Global markets endured a hefty selloff overnight with significant losses on both sides of the Atlantic.
In Europe the UK’s FTSE 100 shed 135 points (-2.3%) to settle at 5704, whilst the French CAC (-2.7%) and German DAX (-2.8%) also slumped sharply.
Stateside, the Dow Jones let go of 125 points (-1%) to settle at 13075, whilst the S&P 500 (-1%) and Nasdaq (-1.5%) were off a similar amount.
It was the second biggest decline of the year for the S&P, with all markets suffering at the hands of a disappointing Spanish bond auction.
Also weighing on sentiment was a revised reading of eurozone business activity in March, which confirmed contraction, as well as a decline in eurozone retail sales in February.

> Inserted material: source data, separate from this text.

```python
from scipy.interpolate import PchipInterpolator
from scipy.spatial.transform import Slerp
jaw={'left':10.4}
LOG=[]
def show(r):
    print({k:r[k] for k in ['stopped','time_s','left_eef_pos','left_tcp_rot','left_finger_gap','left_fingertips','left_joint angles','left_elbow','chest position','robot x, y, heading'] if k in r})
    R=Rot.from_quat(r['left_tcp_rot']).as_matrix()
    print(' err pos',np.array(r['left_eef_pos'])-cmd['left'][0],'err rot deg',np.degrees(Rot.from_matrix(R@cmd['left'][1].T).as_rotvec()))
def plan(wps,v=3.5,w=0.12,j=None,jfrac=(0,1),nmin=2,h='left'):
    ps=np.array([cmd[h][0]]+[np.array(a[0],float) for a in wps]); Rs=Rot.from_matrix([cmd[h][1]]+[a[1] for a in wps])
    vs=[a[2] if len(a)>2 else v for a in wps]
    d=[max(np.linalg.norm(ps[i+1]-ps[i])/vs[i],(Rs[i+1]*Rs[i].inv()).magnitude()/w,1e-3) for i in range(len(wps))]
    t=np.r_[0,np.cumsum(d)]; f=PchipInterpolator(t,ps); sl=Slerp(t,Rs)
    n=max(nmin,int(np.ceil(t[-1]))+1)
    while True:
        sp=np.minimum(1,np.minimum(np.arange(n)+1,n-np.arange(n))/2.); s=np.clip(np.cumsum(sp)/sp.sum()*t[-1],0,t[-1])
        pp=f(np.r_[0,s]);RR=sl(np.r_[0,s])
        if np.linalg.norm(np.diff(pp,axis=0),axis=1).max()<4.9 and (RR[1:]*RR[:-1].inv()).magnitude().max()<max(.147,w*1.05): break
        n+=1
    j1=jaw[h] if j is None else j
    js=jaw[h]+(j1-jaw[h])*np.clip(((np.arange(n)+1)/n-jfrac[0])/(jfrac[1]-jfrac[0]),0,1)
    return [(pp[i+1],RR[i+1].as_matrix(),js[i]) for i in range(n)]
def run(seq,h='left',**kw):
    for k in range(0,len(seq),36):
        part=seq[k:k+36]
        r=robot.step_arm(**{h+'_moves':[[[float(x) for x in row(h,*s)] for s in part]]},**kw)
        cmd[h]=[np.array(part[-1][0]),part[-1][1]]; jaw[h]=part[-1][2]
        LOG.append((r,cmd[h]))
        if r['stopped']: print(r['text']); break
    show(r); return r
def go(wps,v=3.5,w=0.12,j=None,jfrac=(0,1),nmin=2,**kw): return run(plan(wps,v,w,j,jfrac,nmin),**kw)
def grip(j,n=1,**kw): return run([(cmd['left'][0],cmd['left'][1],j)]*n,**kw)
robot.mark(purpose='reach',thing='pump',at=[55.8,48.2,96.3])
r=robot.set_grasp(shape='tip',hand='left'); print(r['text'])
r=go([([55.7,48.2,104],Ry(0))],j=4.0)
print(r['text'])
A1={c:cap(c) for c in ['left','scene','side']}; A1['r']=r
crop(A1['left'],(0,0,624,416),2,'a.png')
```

In US economic news, 209,000 new private-sector jobs were added in March, roughly in line with expectations for an increase of 200,000 jobs.
The private-sector jobs report is seen as a preview to the government employment report due Friday.
Separately, a reading on service-sector activity in March came in a touch below expectations.
The Aussie dollar continued its recent slide and is currently buying US$1.028, whilst the euro fell to the lowest in almost a month against the US dollar after demand declined at a Spanish bond auction, adding to concern the region is struggling to overcome its sovereign-debt crisis.
Gold fell to a 12-week low on signs that the US Fed won’t provide more economic stimulus, boosting the greenback and eroding the appeal of precious metals as alternative investments. Silver tumbled 6.7%.
Elsewhere, oil tumbled after the Energy Department said US stockpiles surged the most since 2008 as domestic crude output climbed to the highest level in 12 years.
There is no major local economic data due out for today’s session.